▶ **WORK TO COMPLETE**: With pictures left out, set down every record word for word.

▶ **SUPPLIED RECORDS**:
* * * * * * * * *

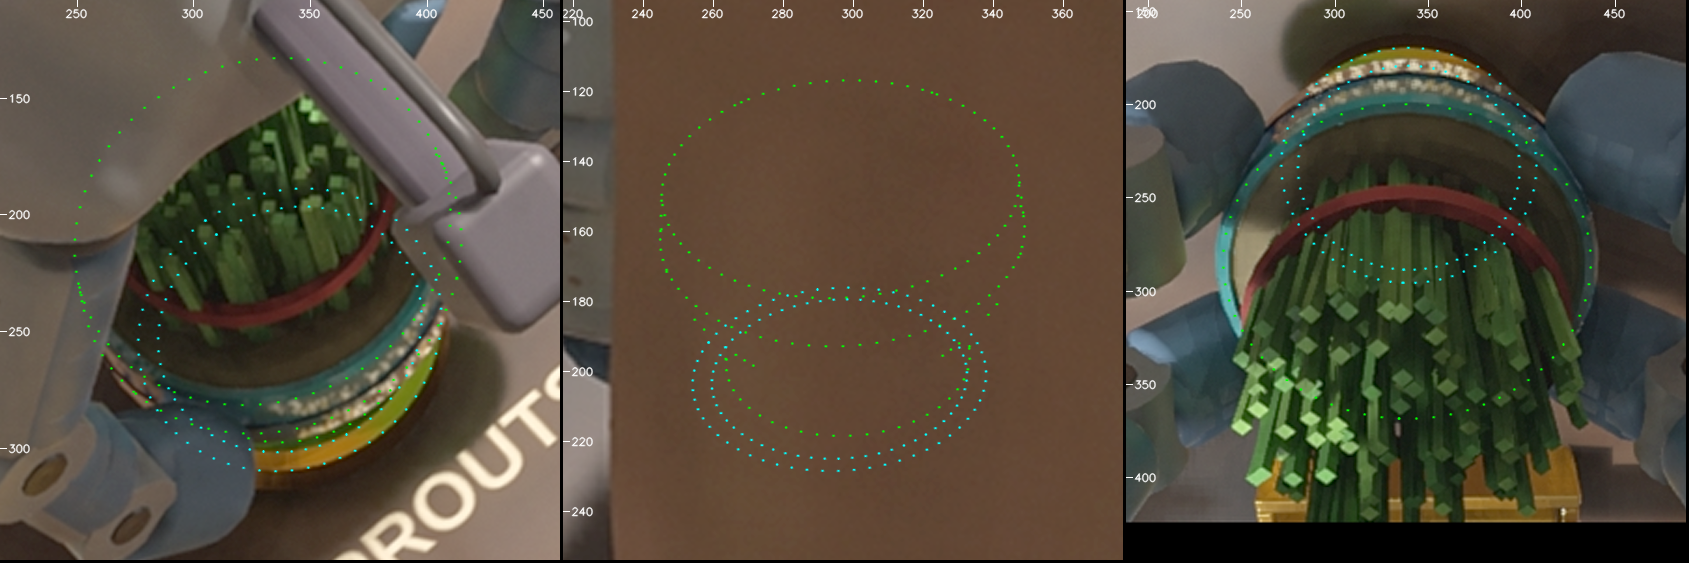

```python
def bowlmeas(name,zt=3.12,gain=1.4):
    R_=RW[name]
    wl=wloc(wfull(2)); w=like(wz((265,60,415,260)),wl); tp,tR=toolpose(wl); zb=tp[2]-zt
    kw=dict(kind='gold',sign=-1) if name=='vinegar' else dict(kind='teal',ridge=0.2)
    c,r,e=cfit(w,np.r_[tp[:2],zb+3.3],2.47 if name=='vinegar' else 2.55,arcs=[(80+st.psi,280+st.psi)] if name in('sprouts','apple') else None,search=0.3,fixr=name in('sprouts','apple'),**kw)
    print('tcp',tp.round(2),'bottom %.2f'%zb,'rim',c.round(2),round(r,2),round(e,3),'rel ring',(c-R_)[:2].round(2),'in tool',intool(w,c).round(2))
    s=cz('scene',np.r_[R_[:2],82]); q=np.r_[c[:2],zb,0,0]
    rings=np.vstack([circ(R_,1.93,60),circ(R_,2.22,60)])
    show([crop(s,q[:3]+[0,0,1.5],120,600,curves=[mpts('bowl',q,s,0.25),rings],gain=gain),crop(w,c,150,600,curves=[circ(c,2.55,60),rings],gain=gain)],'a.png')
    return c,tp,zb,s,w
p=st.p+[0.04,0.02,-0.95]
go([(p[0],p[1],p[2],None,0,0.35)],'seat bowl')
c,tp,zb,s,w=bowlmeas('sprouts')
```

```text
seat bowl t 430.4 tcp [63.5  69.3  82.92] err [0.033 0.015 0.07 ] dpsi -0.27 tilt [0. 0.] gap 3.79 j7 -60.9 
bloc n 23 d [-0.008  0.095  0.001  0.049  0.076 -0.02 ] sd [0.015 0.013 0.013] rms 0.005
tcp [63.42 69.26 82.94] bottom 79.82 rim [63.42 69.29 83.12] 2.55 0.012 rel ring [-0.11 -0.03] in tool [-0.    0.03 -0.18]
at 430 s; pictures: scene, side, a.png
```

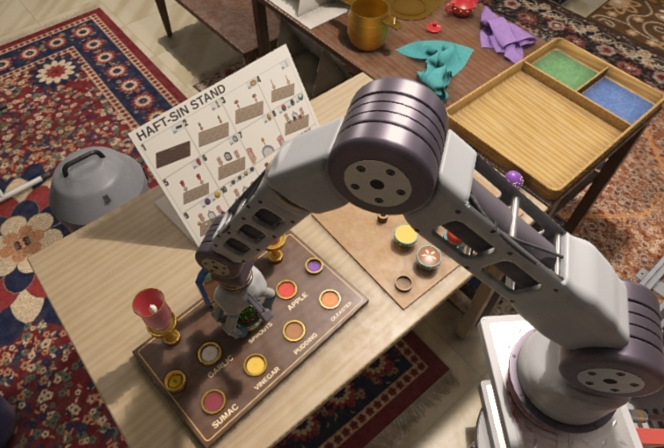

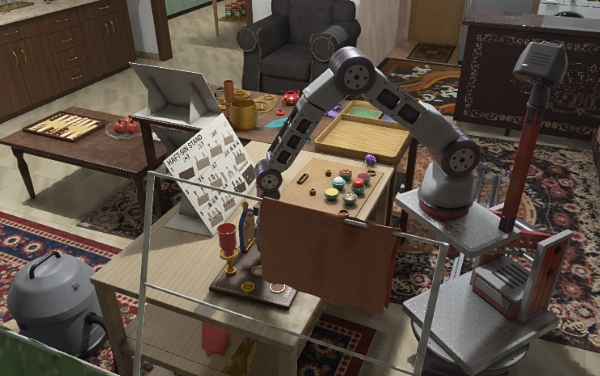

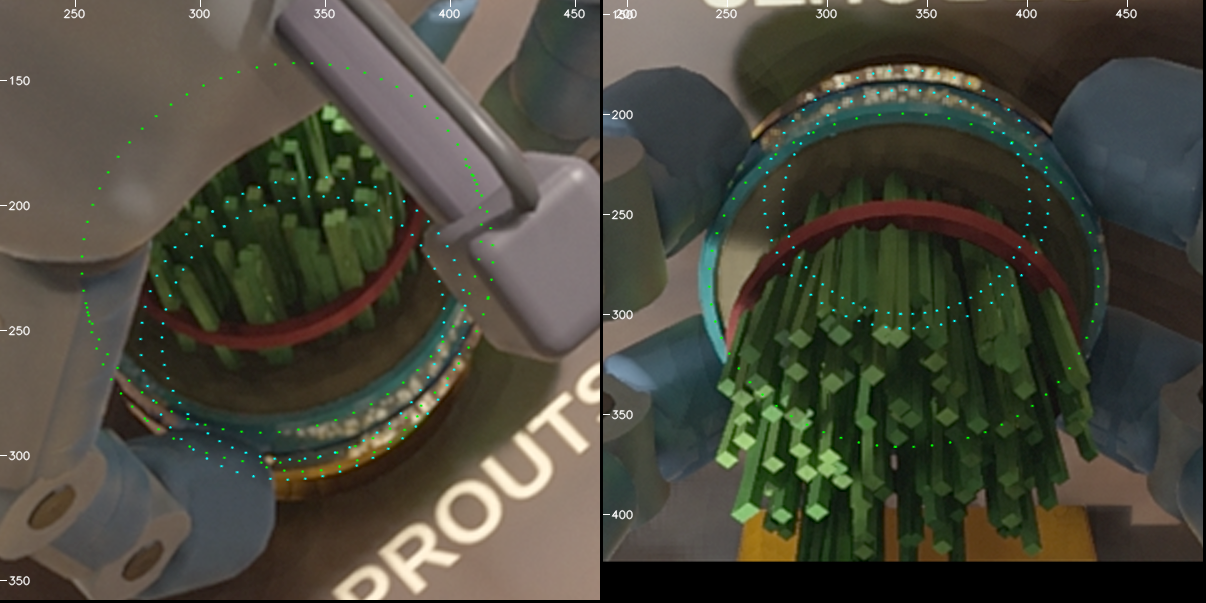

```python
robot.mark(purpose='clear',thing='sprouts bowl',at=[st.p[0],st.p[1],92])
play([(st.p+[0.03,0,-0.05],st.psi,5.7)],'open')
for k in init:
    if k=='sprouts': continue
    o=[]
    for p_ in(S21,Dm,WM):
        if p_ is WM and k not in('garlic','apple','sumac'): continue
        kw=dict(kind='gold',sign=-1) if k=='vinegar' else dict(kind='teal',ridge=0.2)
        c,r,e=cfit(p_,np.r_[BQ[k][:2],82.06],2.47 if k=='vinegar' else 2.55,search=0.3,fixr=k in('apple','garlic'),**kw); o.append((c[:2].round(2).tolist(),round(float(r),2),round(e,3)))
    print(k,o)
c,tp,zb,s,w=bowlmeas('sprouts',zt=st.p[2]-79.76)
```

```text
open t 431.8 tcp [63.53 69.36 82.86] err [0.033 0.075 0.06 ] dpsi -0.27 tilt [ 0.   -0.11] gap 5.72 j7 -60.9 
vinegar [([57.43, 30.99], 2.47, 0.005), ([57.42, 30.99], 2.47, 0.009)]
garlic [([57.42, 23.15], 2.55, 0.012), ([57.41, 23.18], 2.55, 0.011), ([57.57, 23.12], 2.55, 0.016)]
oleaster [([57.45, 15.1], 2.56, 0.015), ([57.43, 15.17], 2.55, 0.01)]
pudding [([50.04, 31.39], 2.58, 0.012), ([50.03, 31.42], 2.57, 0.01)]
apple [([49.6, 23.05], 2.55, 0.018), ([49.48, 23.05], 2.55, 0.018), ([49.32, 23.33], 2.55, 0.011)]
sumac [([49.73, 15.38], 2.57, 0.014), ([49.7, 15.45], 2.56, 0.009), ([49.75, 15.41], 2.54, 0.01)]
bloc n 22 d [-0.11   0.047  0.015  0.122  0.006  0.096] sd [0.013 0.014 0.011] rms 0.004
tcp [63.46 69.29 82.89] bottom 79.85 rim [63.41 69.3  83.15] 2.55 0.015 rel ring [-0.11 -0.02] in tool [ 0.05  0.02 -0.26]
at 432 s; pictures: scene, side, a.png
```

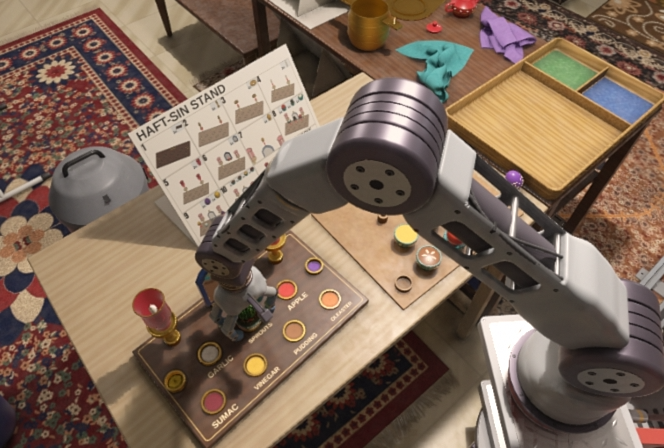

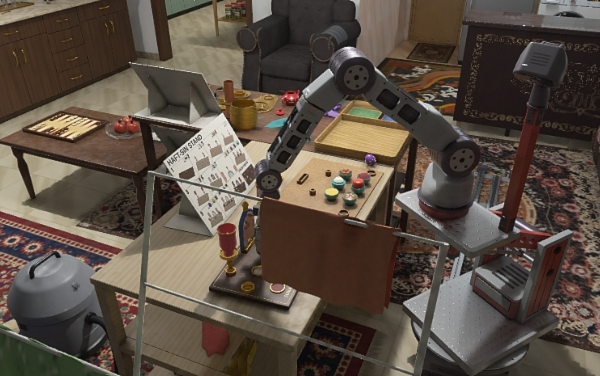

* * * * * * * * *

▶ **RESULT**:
```python
def bowlmeas(name,zt=3.12,gain=1.4):
    R_=RW[name]
    wl=wloc(wfull(2)); w=like(wz((265,60,415,260)),wl); tp,tR=toolpose(wl); zb=tp[2]-zt
    kw=dict(kind='gold',sign=-1) if name=='vinegar' else dict(kind='teal',ridge=0.2)
    c,r,e=cfit(w,np.r_[tp[:2],zb+3.3],2.47 if name=='vinegar' else 2.55,arcs=[(80+st.psi,280+st.psi)] if name in('sprouts','apple') else None,search=0.3,fixr=name in('sprouts','apple'),**kw)
    print('tcp',tp.round(2),'bottom %.2f'%zb,'rim',c.round(2),round(r,2),round(e,3),'rel ring',(c-R_)[:2].round(2),'in tool',intool(w,c).round(2))
    s=cz('scene',np.r_[R_[:2],82]); q=np.r_[c[:2],zb,0,0]
    rings=np.vstack([circ(R_,1.93,60),circ(R_,2.22,60)])
    show([crop(s,q[:3]+[0,0,1.5],120,600,curves=[mpts('bowl',q,s,0.25),rings],gain=gain),crop(w,c,150,600,curves=[circ(c,2.55,60),rings],gain=gain)],'a.png')
    return c,tp,zb,s,w
p=st.p+[0.04,0.02,-0.95]
go([(p[0],p[1],p[2],None,0,0.35)],'seat bowl')
c,tp,zb,s,w=bowlmeas('sprouts')
```

```text
seat bowl t 430.4 tcp [63.5  69.3  82.92] err [0.033 0.015 0.07 ] dpsi -0.27 tilt [0. 0.] gap 3.79 j7 -60.9 
bloc n 23 d [-0.008  0.095  0.001  0.049  0.076 -0.02 ] sd [0.015 0.013 0.013] rms 0.005
tcp [63.42 69.26 82.94] bottom 79.82 rim [63.42 69.29 83.12] 2.55 0.012 rel ring [-0.11 -0.03] in tool [-0.    0.03 -0.18]
at 430 s; pictures: scene, side, a.png
```




```python
robot.mark(purpose='clear',thing='sprouts bowl',at=[st.p[0],st.p[1],92])
play([(st.p+[0.03,0,-0.05],st.psi,5.7)],'open')
for k in init:
    if k=='sprouts': continue
    o=[]
    for p_ in(S21,Dm,WM):
        if p_ is WM and k not in('garlic','apple','sumac'): continue
        kw=dict(kind='gold',sign=-1) if k=='vinegar' else dict(kind='teal',ridge=0.2)
        c,r,e=cfit(p_,np.r_[BQ[k][:2],82.06],2.47 if k=='vinegar' else 2.55,search=0.3,fixr=k in('apple','garlic'),**kw); o.append((c[:2].round(2).tolist(),round(float(r),2),round(e,3)))
    print(k,o)
c,tp,zb,s,w=bowlmeas('sprouts',zt=st.p[2]-79.76)
```

```text
open t 431.8 tcp [63.53 69.36 82.86] err [0.033 0.075 0.06 ] dpsi -0.27 tilt [ 0.   -0.11] gap 5.72 j7 -60.9 
vinegar [([57.43, 30.99], 2.47, 0.005), ([57.42, 30.99], 2.47, 0.009)]
garlic [([57.42, 23.15], 2.55, 0.012), ([57.41, 23.18], 2.55, 0.011), ([57.57, 23.12], 2.55, 0.016)]
oleaster [([57.45, 15.1], 2.56, 0.015), ([57.43, 15.17], 2.55, 0.01)]
pudding [([50.04, 31.39], 2.58, 0.012), ([50.03, 31.42], 2.57, 0.01)]
apple [([49.6, 23.05], 2.55, 0.018), ([49.48, 23.05], 2.55, 0.018), ([49.32, 23.33], 2.55, 0.011)]
sumac [([49.73, 15.38], 2.57, 0.014), ([49.7, 15.45], 2.56, 0.009), ([49.75, 15.41], 2.54, 0.01)]
bloc n 22 d [-0.11   0.047  0.015  0.122  0.006  0.096] sd [0.013 0.014 0.011] rms 0.004
tcp [63.46 69.29 82.89] bottom 79.85 rim [63.41 69.3  83.15] 2.55 0.015 rel ring [-0.11 -0.02] in tool [ 0.05  0.02 -0.26]
at 432 s; pictures: scene, side, a.png
```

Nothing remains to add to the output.